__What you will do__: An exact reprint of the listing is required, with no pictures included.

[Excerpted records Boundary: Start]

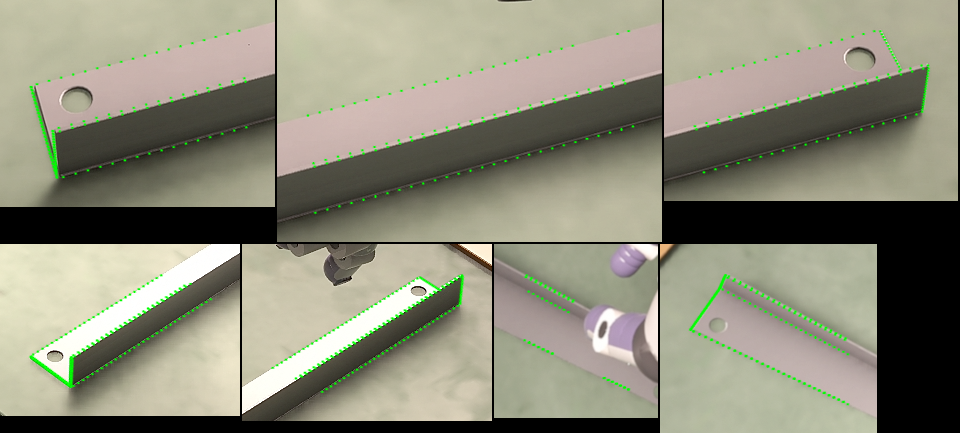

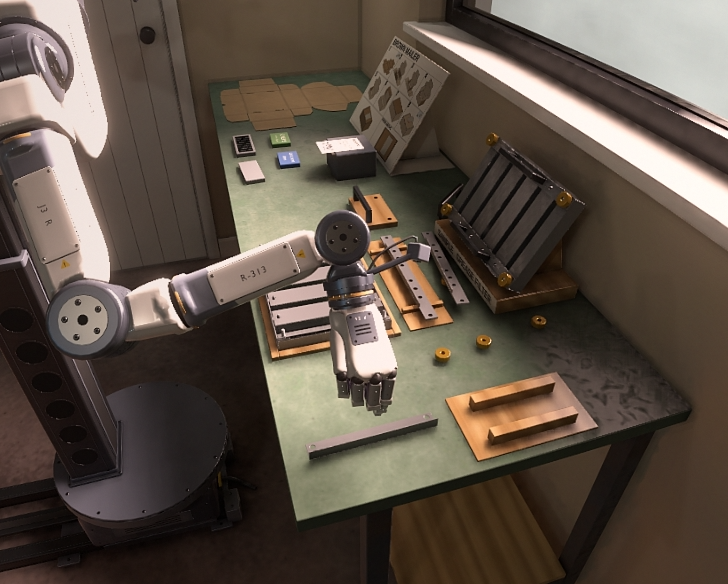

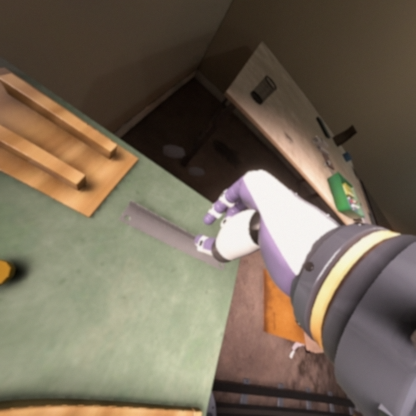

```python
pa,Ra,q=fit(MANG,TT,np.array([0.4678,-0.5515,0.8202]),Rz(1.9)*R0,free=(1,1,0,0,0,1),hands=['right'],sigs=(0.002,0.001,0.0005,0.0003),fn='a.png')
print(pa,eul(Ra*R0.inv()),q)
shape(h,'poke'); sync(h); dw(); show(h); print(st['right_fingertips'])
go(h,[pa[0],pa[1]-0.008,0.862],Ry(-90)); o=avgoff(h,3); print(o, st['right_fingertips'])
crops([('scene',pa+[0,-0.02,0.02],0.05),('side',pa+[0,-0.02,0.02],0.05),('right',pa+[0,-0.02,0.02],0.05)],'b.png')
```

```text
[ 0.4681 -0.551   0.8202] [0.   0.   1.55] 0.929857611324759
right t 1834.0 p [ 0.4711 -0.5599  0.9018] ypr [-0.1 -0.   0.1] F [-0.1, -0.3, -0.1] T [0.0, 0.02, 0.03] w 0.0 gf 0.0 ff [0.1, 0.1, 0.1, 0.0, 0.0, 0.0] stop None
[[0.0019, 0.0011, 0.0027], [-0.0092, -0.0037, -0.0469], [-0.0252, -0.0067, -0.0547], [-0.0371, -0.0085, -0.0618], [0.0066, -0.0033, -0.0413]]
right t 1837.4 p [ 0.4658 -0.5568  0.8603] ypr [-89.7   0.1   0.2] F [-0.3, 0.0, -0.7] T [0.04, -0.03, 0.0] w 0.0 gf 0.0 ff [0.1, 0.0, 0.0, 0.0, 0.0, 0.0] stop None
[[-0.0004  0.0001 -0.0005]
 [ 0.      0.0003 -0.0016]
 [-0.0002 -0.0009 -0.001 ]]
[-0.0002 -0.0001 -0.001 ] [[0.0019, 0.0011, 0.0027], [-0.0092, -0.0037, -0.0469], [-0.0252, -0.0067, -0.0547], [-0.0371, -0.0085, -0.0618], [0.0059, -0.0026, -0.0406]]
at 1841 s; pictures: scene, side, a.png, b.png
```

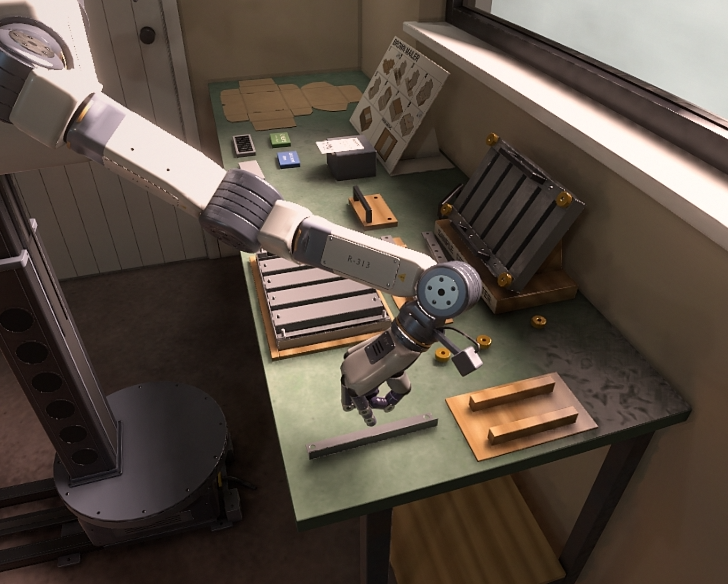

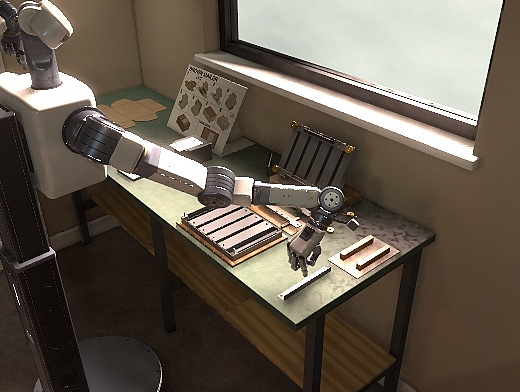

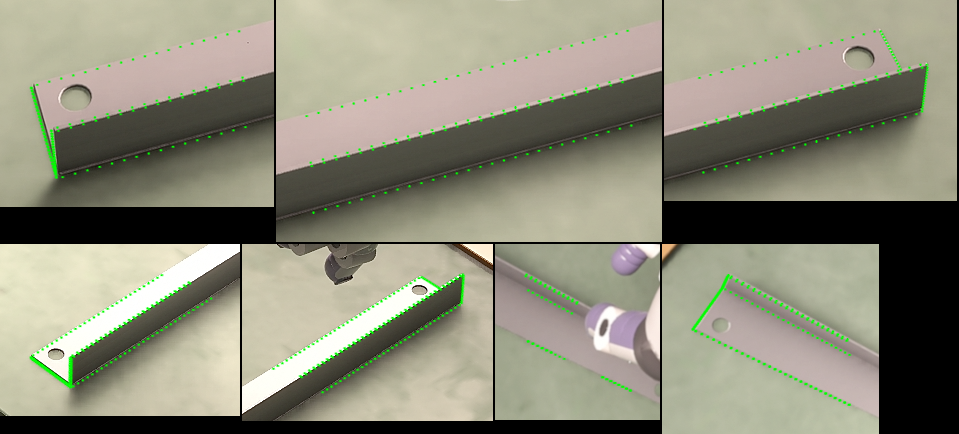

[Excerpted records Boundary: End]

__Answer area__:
```python
pa,Ra,q=fit(MANG,TT,np.array([0.4678,-0.5515,0.8202]),Rz(1.9)*R0,free=(1,1,0,0,0,1),hands=['right'],sigs=(0.002,0.001,0.0005,0.0003),fn='a.png')
print(pa,eul(Ra*R0.inv()),q)
shape(h,'poke'); sync(h); dw(); show(h); print(st['right_fingertips'])
go(h,[pa[0],pa[1]-0.008,0.862],Ry(-90)); o=avgoff(h,3); print(o, st['right_fingertips'])
crops([('scene',pa+[0,-0.02,0.02],0.05),('side',pa+[0,-0.02,0.02],0.05),('right',pa+[0,-0.02,0.02],0.05)],'b.png')
```

```text
[ 0.4681 -0.551   0.8202] [0.   0.   1.55] 0.929857611324759
right t 1834.0 p [ 0.4711 -0.5599  0.9018] ypr [-0.1 -0.   0.1] F [-0.1, -0.3, -0.1] T [0.0, 0.02, 0.03] w 0.0 gf 0.0 ff [0.1, 0.1, 0.1, 0.0, 0.0, 0.0] stop None
[[0.0019, 0.0011, 0.0027], [-0.0092, -0.0037, -0.0469], [-0.0252, -0.0067, -0.0547], [-0.0371, -0.0085, -0.0618], [0.0066, -0.0033, -0.0413]]
right t 1837.4 p [ 0.4658 -0.5568  0.8603] ypr [-89.7   0.1   0.2] F [-0.3, 0.0, -0.7] T [0.04, -0.03, 0.0] w 0.0 gf 0.0 ff [0.1, 0.0, 0.0, 0.0, 0.0, 0.0] stop None
[[-0.0004  0.0001 -0.0005]
 [ 0.      0.0003 -0.0016]
 [-0.0002 -0.0009 -0.001 ]]
[-0.0002 -0.0001 -0.001 ] [[0.0019, 0.0011, 0.0027], [-0.0092, -0.0037, -0.0469], [-0.0252, -0.0067, -0.0547], [-0.0371, -0.0085, -0.0618], [0.0059, -0.0026, -0.0406]]
at 1841 s; pictures: scene, side, a.png, b.png
```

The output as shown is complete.